ライブは静かに始まった。 あれ?こんなもん?なんて思ったのはちょっと早計に過ぎた。個人的な印象で言うと、リズム職人・ジーン・ジャクソンさん、ピアノの哲学者・デビッド・バークマンさん、日本語もお上手なサックスの親善大使・ティム・アマコストさん、そして、ベースプレイとは正反対?なんともチャーミングな井上陽介さん。さすがにニューヨークの香り…と思う僕は単純すぎるにしても(笑)、演奏はだんだん盛り上がり、最後の曲では白熱ということばがふさわしいソロ回し!さすが!でも、とても響きが自然でうるさくないんですね。 正直なところ、やたら音が大きくて話もできないお店もあるんですがね、こんなに近くで聞いていても充分に話ができるし演奏も楽しめる。そういえば、先程の窪田さんも「ウチの自慢は音響です。音響は技術だけでは限界がありますが、機材はしっかり選んでます」とおっしゃていた。なるほどなあ…。 そういえば、少し前にはあの「ナニワエキスプレス」の!!ライブがあったそうだ。

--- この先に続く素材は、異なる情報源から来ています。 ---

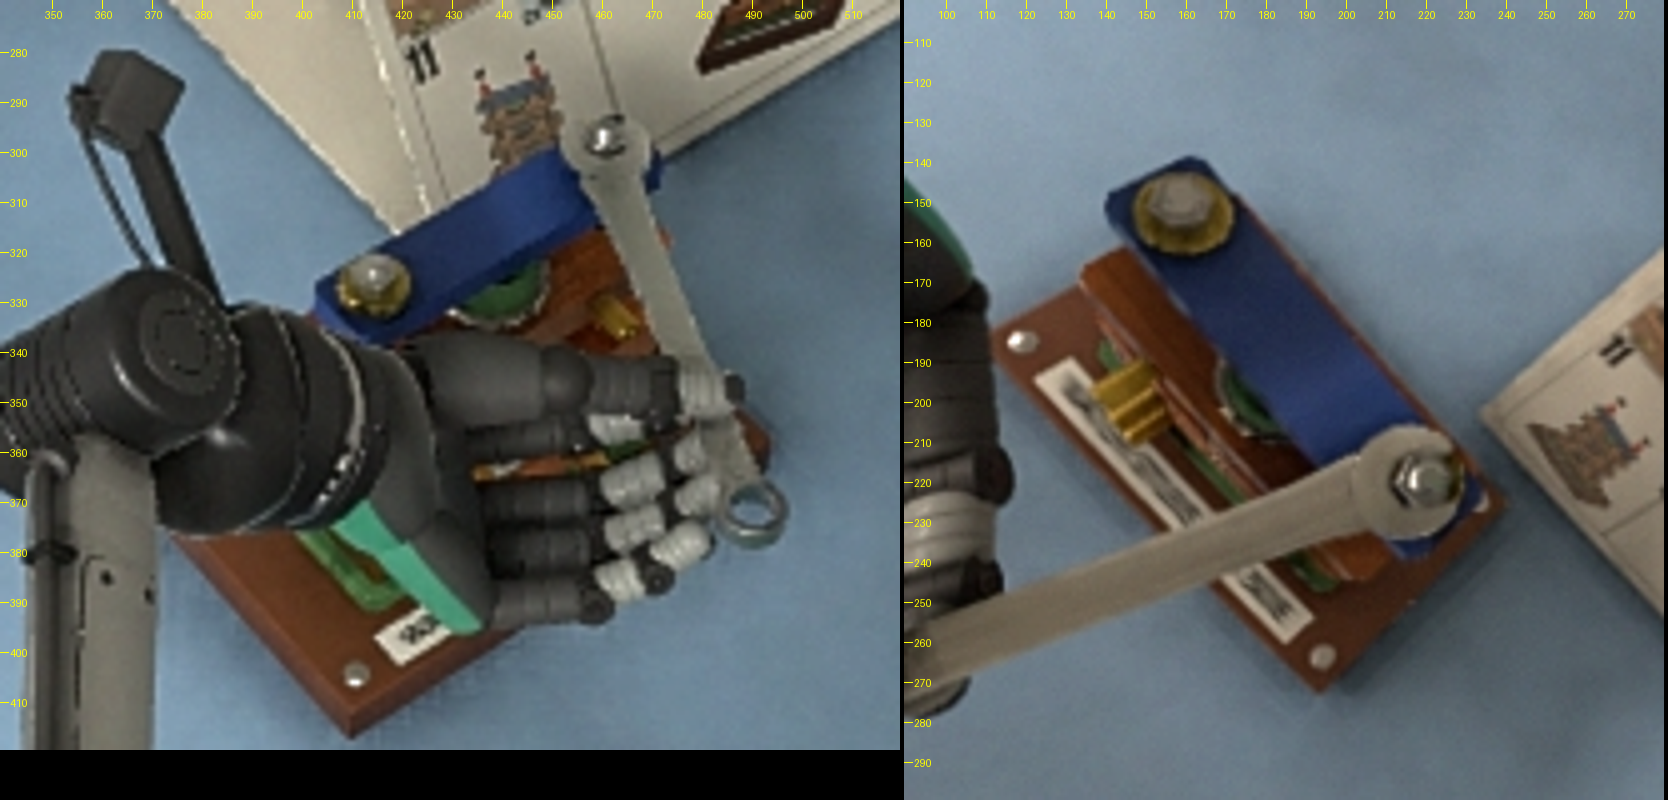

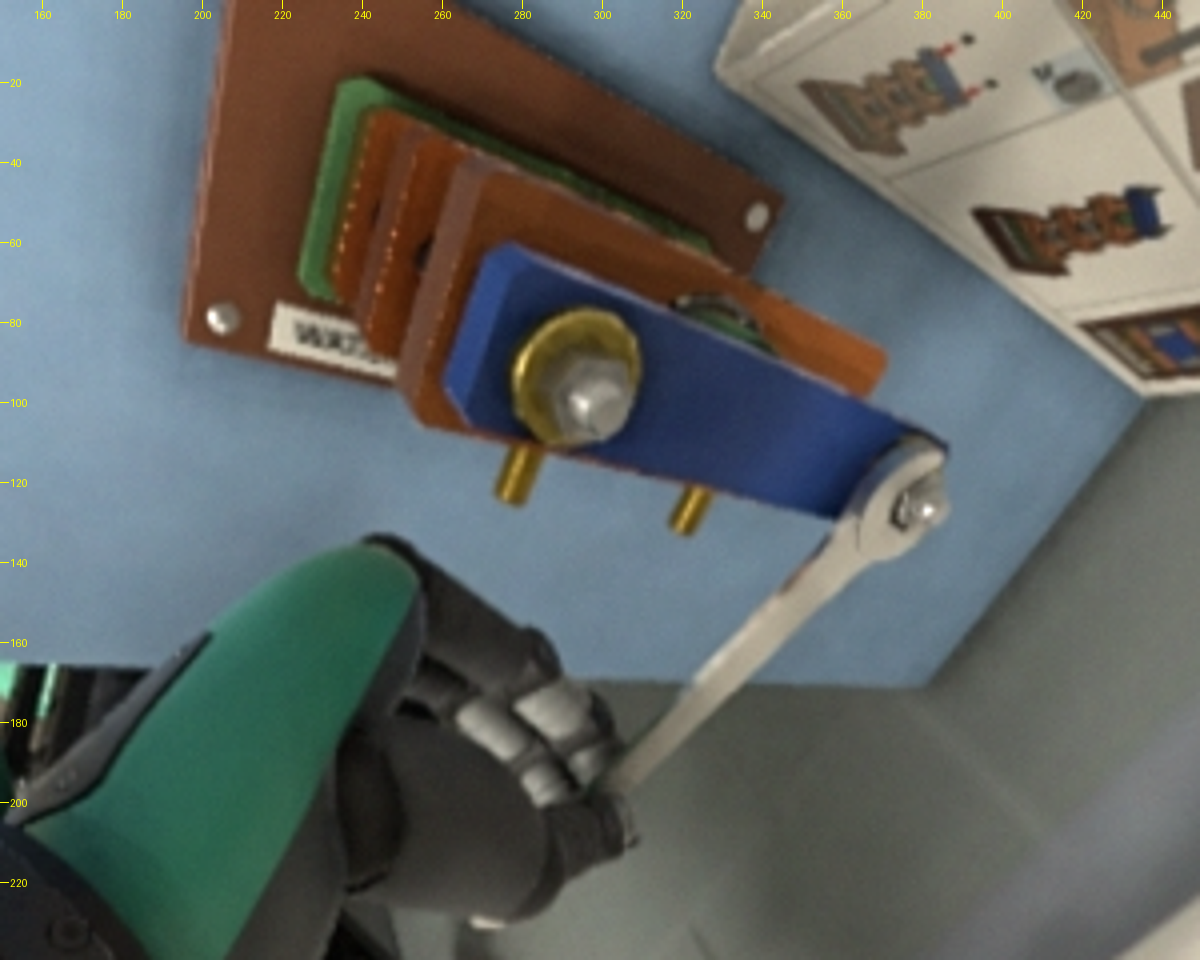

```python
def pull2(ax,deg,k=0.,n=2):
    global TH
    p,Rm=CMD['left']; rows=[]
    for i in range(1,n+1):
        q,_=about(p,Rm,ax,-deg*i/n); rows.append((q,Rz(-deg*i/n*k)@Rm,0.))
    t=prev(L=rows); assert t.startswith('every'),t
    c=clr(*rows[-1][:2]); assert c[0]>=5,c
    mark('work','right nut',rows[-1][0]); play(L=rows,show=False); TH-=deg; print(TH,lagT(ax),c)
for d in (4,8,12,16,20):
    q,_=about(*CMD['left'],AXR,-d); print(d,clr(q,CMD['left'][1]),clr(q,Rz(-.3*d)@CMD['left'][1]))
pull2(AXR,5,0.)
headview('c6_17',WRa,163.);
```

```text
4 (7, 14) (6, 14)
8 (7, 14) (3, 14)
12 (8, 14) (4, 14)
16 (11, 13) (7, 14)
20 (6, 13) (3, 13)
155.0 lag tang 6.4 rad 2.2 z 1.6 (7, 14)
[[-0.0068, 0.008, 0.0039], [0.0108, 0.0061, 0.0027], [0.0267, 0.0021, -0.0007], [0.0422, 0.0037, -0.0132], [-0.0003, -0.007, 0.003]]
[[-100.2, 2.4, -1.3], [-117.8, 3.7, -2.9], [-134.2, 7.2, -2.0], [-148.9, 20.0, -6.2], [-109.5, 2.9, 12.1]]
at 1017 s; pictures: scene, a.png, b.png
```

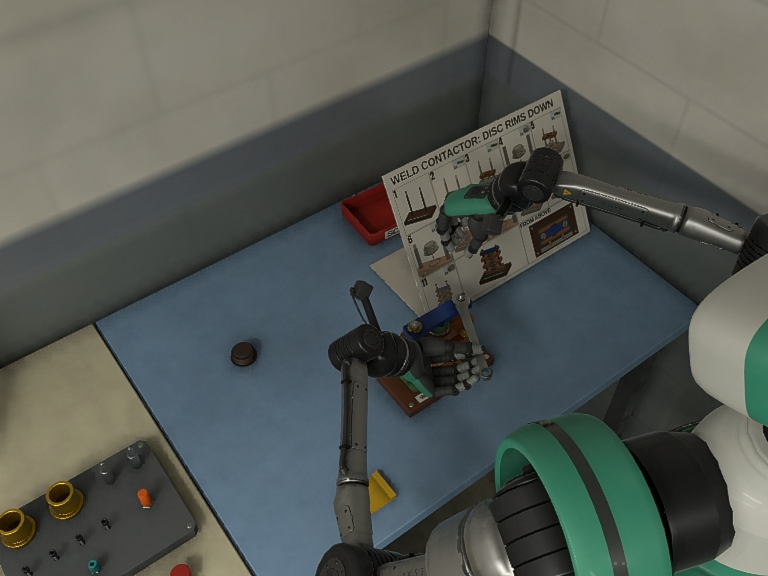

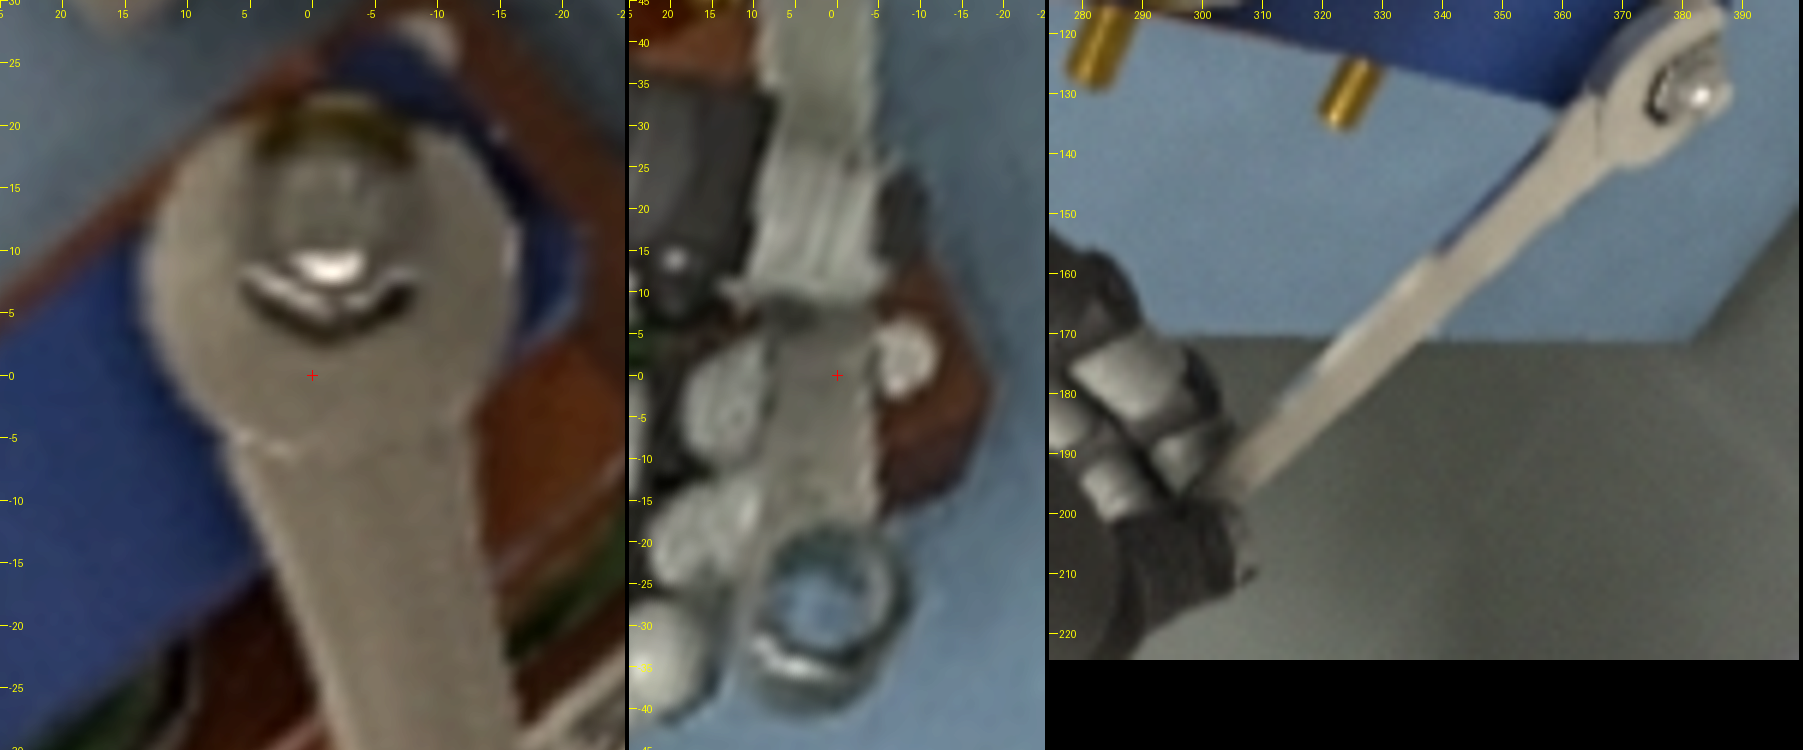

おそらく今日の演奏とは正反対のサウンド(笑)、いったいどんないい音で聴けたのか…。聞き逃したのがとても残念だ。

理想を言うなら。 ライブ前に、サイドバーでまずイッパイ。くつろいだところでミスター・ケリーズで食事とお酒、充分に演奏を楽しんだら、またサイドバーに戻って仕上げのイッパイを。ま、個人的には、となりにかわいい女のコがいてほしいところだけど、もし一人でも、この流れをゆったりくつろいで味わいたい。いや、それこそオトナならではの楽しみだろう。